Encylopædia Britannica;

OR, A

DICTIONARY

OF

ARTS and SCIENCES,

COMPILED UPON A NEW PLAN.

IN WHICH

The different Sciences and Arts are digested into distinct Treatises or Systems ;

AND

The various Technical Terms, &c. are explained as they occur in the order of the Alphabet.


ILLUSTRATED WITH ONE HUNDRED AND SIXTY COPPERPLATES.


By a Society of GENTLEMEN in Scotland.


IN THREE VOLUMES.



EDINBURGH:

Printed for A. Bell and C. Macfarquhar ;

And sold by Colin Macfarquhar, at his Printing-Office, Nicolson-street.

MDCCLXXI

Well, you get the idea. I spared you the changes in font size.

Volume I covered the letters A-B. Volume II covered C-L (I guess they ran out of steam). Volume III finished with M-Z.

This edition is a delight to read: it has an article on phlogiston but not oxygen. The North American colonies are still that.

Historical sidelight: this edition was subject to censorship. The article on midwifery had very frank illustrations of childbirth. There was a hue and cry and many copies had these pages torn out.

You may see facsimile copies of this edition. They are a masterpiece of modern printing. The faux-leather binding has imitation dings. The pages appear mildly foxed, presumably via a photographic reproduction of the originals. This facsimile edition has no ISBN, copyright notice, or anything else indicating they were not printed in the 18th century.
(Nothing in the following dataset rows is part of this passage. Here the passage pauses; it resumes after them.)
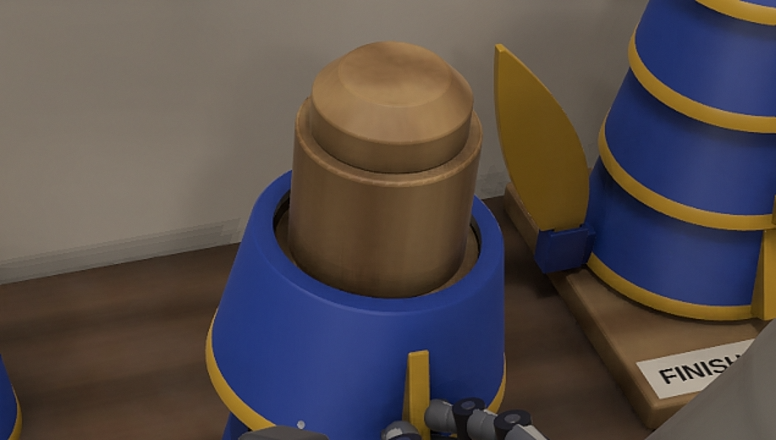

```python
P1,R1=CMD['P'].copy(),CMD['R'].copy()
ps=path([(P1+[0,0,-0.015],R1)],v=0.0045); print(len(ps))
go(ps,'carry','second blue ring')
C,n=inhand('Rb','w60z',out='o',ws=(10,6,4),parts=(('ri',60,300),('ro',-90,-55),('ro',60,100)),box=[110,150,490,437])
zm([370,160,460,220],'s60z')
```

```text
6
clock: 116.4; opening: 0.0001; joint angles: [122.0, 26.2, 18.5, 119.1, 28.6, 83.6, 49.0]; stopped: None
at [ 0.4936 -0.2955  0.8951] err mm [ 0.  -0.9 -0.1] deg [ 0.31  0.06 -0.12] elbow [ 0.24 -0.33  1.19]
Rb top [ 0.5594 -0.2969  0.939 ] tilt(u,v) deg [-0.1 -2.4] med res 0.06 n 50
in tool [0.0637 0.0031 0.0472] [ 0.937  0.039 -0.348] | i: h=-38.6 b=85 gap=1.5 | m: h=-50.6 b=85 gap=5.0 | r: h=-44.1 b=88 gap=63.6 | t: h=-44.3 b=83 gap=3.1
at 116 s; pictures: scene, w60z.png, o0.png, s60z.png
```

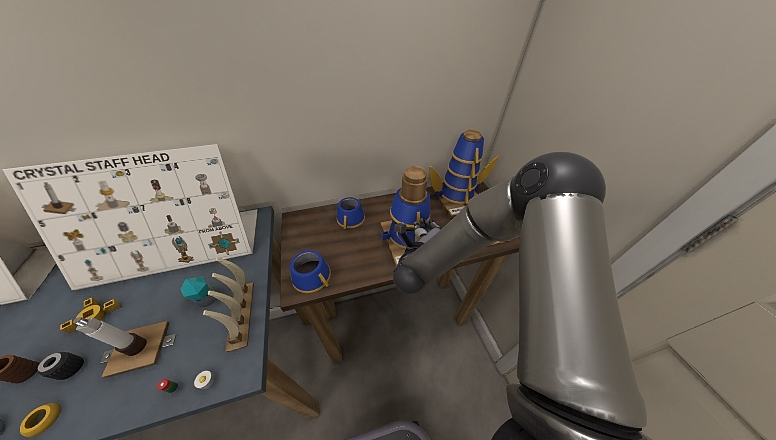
The proprietor of The Cranbury Book Worm, from whom I purchased my copy, told me they were issued to celebrate the bicentennial of the Encyclopædia Britannica.
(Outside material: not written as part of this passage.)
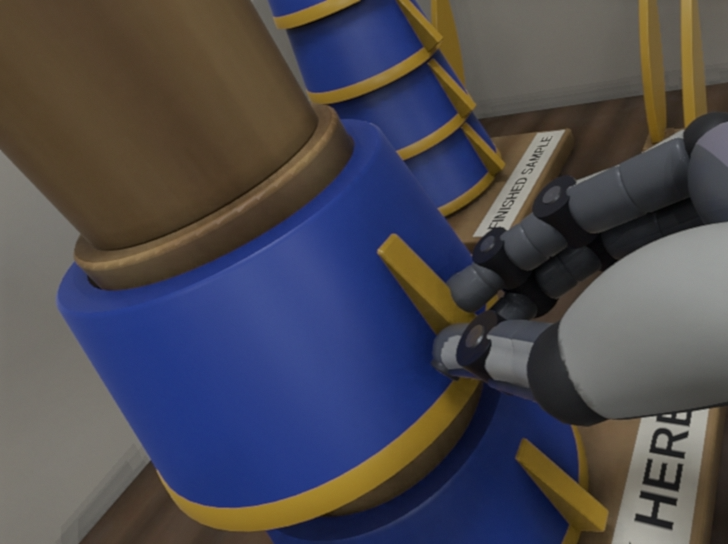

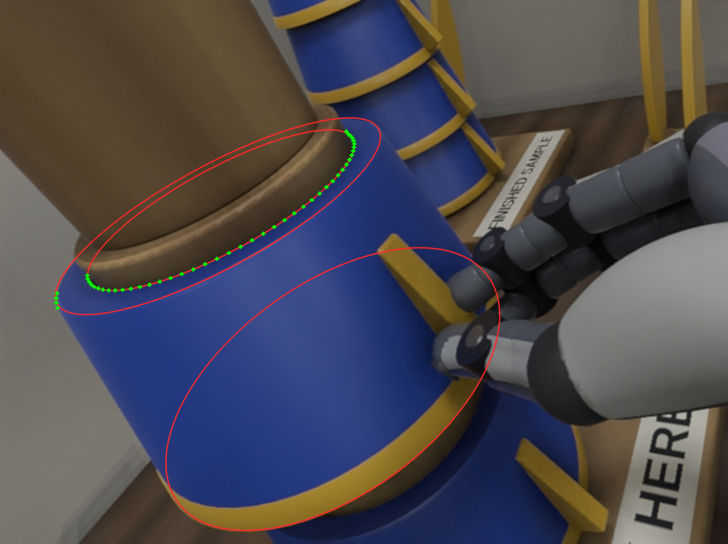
Noders with expertise in copyright law, please give me your opinion on this issue: the facsimile edition is an exact reproduction of the 1771 original, which is clearly in the public domain. So the TEXT of the facsimile is also in the public domain, is it not (since there were no editorial or other textual modifications)? I agree that it would be prohibited for me to publish my own copy of the facsimile via photo-offset, or to scan it in and post the IMAGES of the pages on the web.

bertilak wrote, with respect to a work originally published in 1771 and reprinted in 1971: I agree that it would be prohibited ... to scan it in and post the images of the pages on the web.
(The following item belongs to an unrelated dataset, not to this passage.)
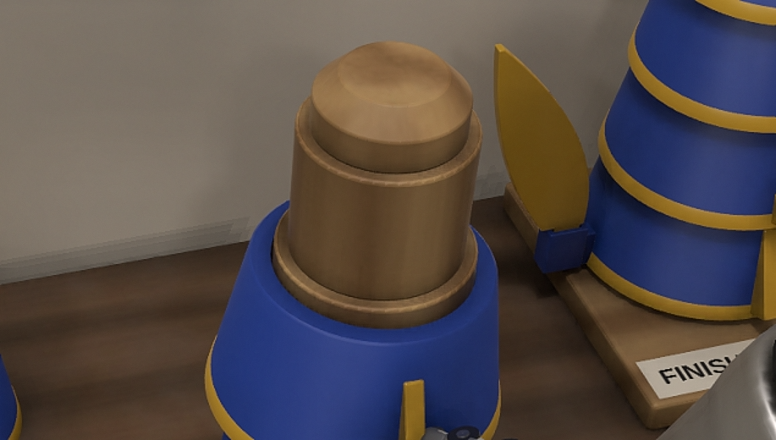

No it wouldn't. Of course, nothing you read on Everything is legal advice, but I have read Title 17 of the U.S. Code (which contains the copyright law). Republishing a work unmodified does not create a new "original work of authorship"; the copyright date is still 1771. Even the facsimile is copyright 1771 because it is a verbatim copy of a literary work copyright 1771.

The rule for public domain is: If the work was first published before 1923, it's in the public domain; if the copyright holder has abandoned the copyright on the work (that is, released the work into PD), it's in the public domain; otherwise, it's under perpetual copyright due to a loophole in the U.S. Constitution.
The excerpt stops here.